When my son was 3 we took him to a fancy pizza place. Inside was a bowling alley, blaring music, a buzzing arcade, and bright flashing lights. He was mesmerized. When it was time to go, I noticed that he had taken his shoes off.

"Where are your shoes, buddy?" I asked him. He didn't respond, but kept gazing around at all the sights. I got down on my knees so he could hear me better. "Honey, where are your shoes?" I repeated. Again, he didn't answer me, but kept swiveling his head around so he could see everything. I asked over and over where his shoes were but he just could NOT focus on me with so many distractions. Even if I pulled his chin forward to make eye contact with him, his little eyes would wander over to something else.

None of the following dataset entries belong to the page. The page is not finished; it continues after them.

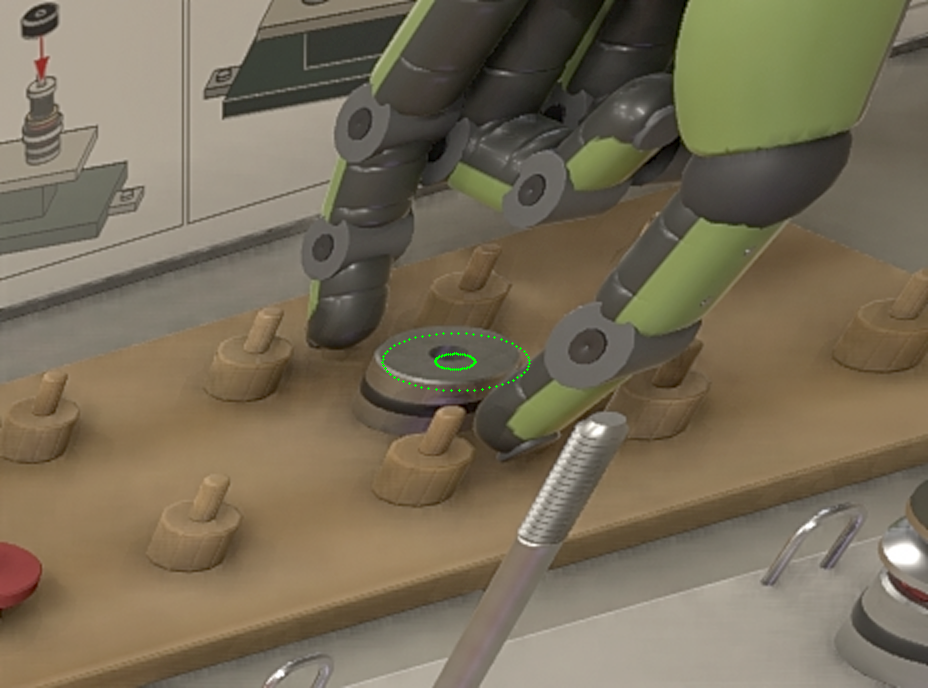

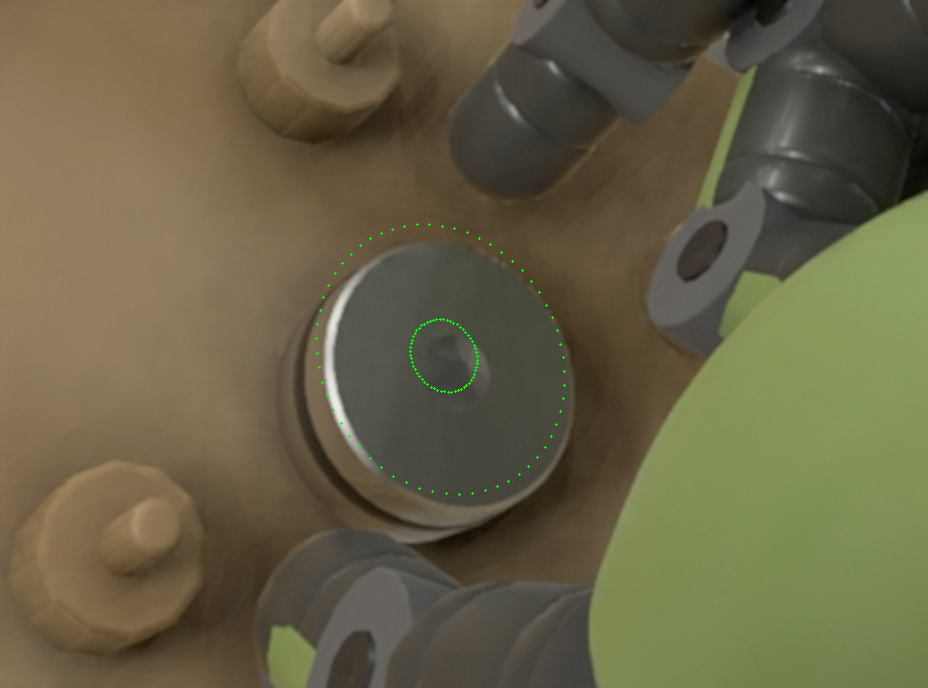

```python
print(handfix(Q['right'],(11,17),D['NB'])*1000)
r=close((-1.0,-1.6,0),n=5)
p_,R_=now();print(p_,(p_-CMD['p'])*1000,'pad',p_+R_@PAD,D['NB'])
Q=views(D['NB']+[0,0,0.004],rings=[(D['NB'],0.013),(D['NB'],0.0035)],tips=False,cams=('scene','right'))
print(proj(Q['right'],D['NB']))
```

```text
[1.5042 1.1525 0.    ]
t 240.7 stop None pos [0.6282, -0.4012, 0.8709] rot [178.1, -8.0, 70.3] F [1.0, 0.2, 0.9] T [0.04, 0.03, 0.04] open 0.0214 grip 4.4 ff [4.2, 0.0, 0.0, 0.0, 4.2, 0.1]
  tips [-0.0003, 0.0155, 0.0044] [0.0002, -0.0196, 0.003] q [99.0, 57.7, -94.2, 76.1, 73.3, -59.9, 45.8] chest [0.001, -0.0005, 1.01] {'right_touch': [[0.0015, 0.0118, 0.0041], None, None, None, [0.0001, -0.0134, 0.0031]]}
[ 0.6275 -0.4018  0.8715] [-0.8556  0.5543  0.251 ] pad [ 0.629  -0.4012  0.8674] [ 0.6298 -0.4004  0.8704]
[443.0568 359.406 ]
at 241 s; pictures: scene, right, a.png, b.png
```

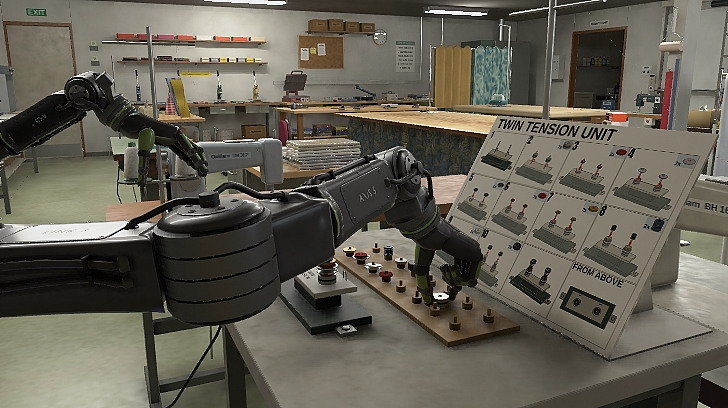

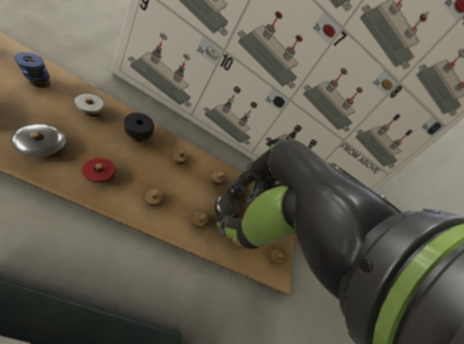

I gave up and went to look for the shoes myself. I could not find them anywhere. These, of course, were a new pair of shoes that I had just purchased. And money was so tight at this point that the thought of having to go spend another $8 on shoes made me want to cry. I tried a few more times to get that little boy to lead me to his shoes but nothing worked.
Finally, I realized we were going to have to leave without them. And wouldn't you know it, the second we walked out the door, where it was calm and quiet, he snapped back to reality. "Mom!" he cried. "I don't have my shoes on!" He yanked the door open and ran inside to exactly where he had taken them off. I was stunned.
I have thought about this experience many times since that day. Am I always there when he is trying to communicate with me? Am I so distracted with emails and phone calls and meetings and meals that he has a hard time getting me to focus on him? Am I really hearing what he is saying? And maybe more importantly, am I hearing what he is not saying?
I want to choose to become a mother who will step outside the door of a blaring, buzzing, busy life to really be there for him. To really hear his small voice--as well as the small voice of the spirit--to know what he feels, what he fears, and what it is that I need to help him find--whether that be confidence, answers, or faith.
Even if I am with him physically, I want to choose to be a "be there" mom.